I'm studying about RSA algorithm for 16-bits and noticed that the complexity of N=pq is considered as exponential time.

In the algorithm, p and q are two random and distinct strong primes. All the prime numbers, except 2, are odd numbers. So, when p is multiplied by q, we will get an odd composite number, and the composite number can be easily factored. So, why is N=pq called the integer factorization problem and is hard to solve?


Note computational complexity, if not otherwise specified, is a function of the size of the information content of the inputs. We can think of that size as the number of bits needed to specify the input. (Another usable definition for the information content size is the length of an input string, where each character in the string is an element of a fixed finite "alphabet" set.
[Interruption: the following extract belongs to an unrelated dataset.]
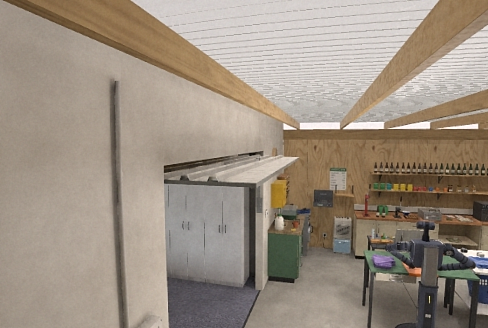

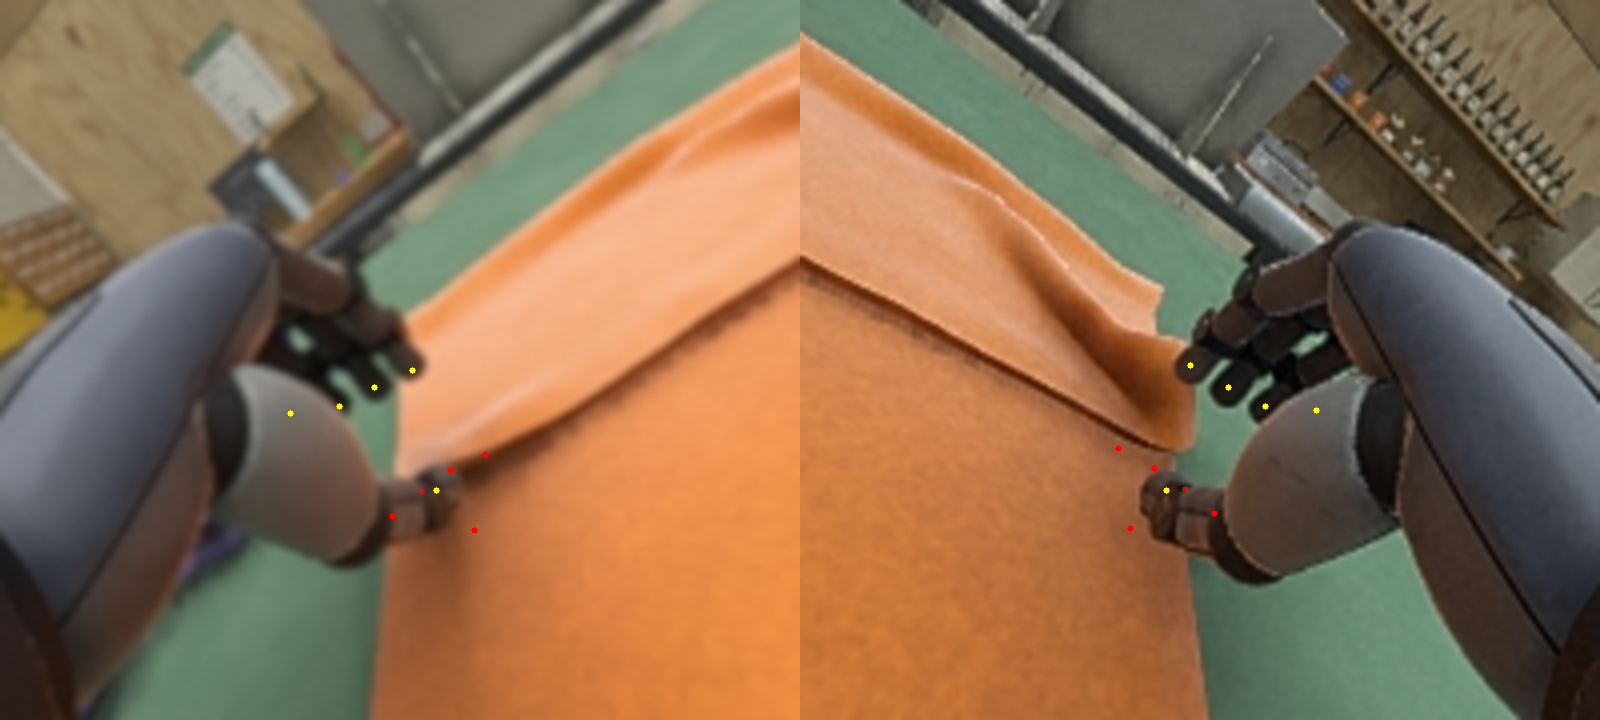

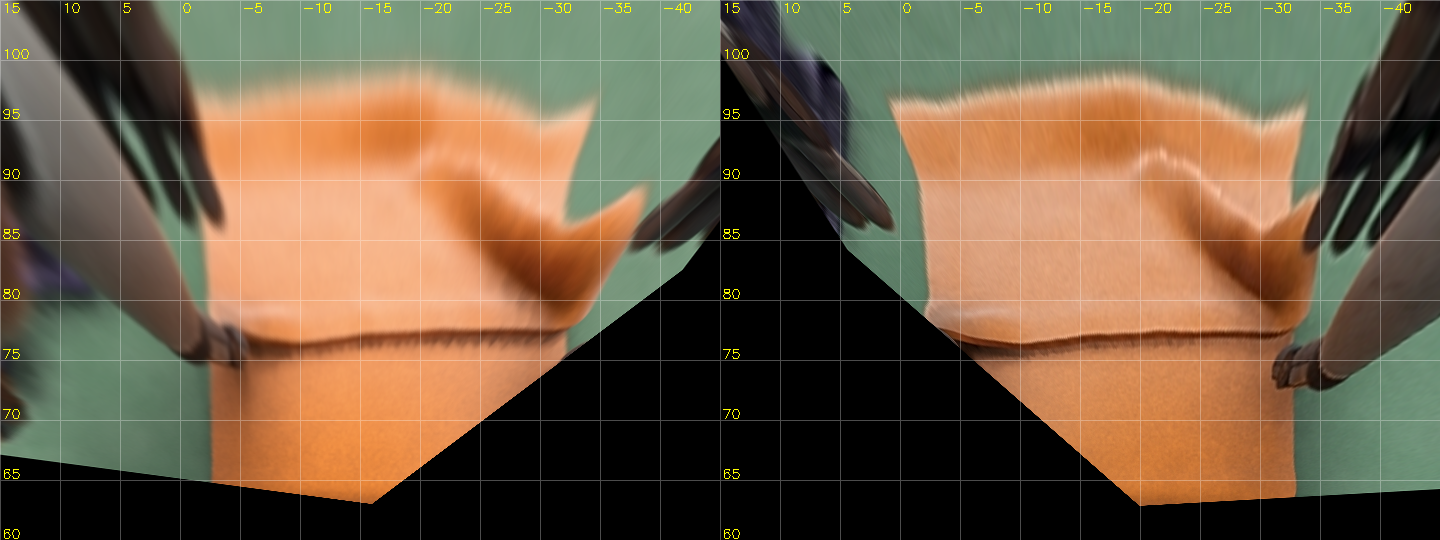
Counting bits is the case where the alphabet has two elements.)

So a straightforward algorithm for finding the two non-trivial factors of a positive integer $N$ by trying division by $2$ and each odd number up to $\sqrt{N}$ does have complexity $O(\sqrt{N}) \subset O(N)$, but $N$ is not the information content variable we want. The number of bits needed to represent the input in the usual way is about $B = \log_2 N$. So the complexity is $O(\sqrt{2^B}) = O(2^{B/2})$. This is why we consider this algorithm exponential time.